Today's post is a Style Tip I wrote several years ago for the Heart of America Christian Writers Network newsletter.
Remember that old baseball comedy routine, “Who’s On First?” The confusion centered on a player named Who.
“Who’s on first?” the comedian asks. “Who,” answers the second actor. From there the conversation circled endlessly.
Maybe you get the same feeling when you try to decide whether to use which or that.
According to The Chicago Manual of Style, this is the rule: use which to set off nonrestrictive clauses; use that to introduce restrictive clauses.
Oh yeah, now you get it – if only you knew what a nonrestrictive clause is.

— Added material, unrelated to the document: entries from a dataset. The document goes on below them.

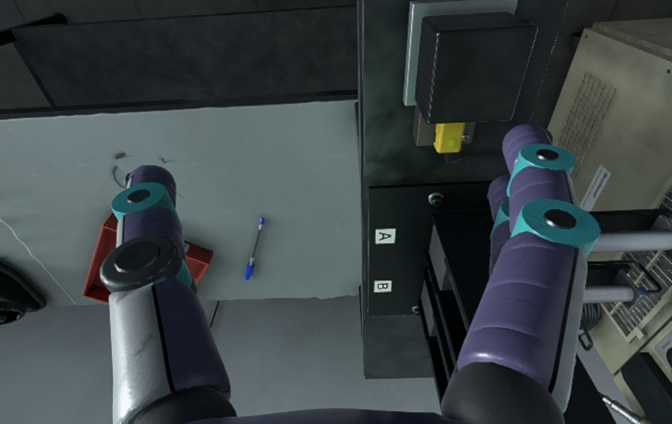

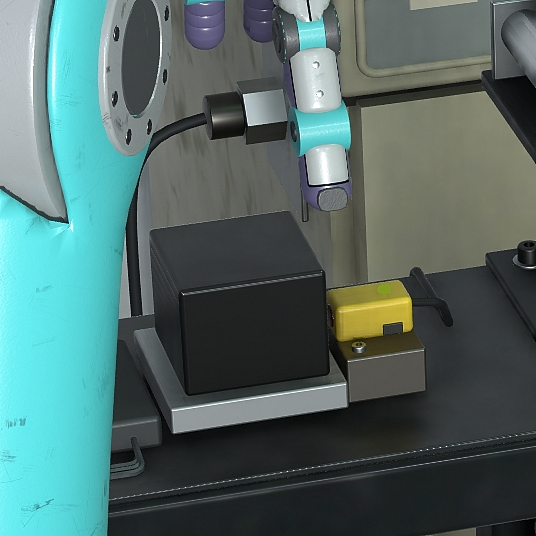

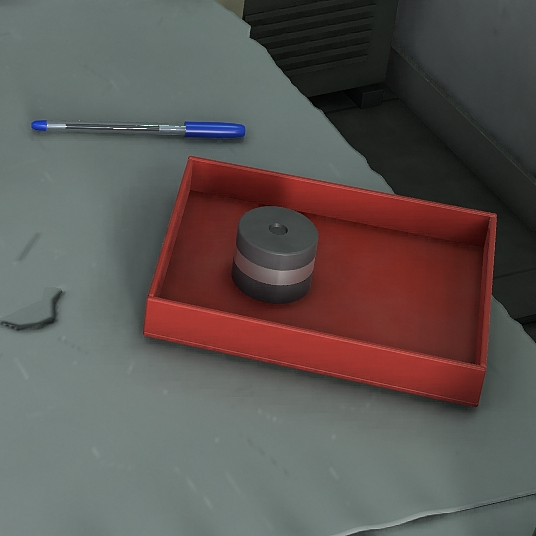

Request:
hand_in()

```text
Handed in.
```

Fortunately, the big orange book of style goes on to explain that a restrictive clause is one that is necessary to the sentence; therefore, a nonrestrictive clause would be . . . You get the idea.
Still puzzled? Here are some CMS examples to illustrate the point more succinctly:
Pizza that’s less than an inch deep just isn’t Chicago style.
Pizza, which is a favorite among Chicagoans, can be either bad for you or good, depending on how much of it you eat.
If, however, you take out the clause “which is a favorite among Chicagoans” from the second sentence, it still makes sense: i.e., pizza can be either bad for you or good, and whether or not it is a favorite among Chicagoans does not “restrict” this meaning; therefore the clause is nonrestrictive and should be introduced by “which” and set off by commas.
Or to put it another way – that which does not kill you, makes you a better writer.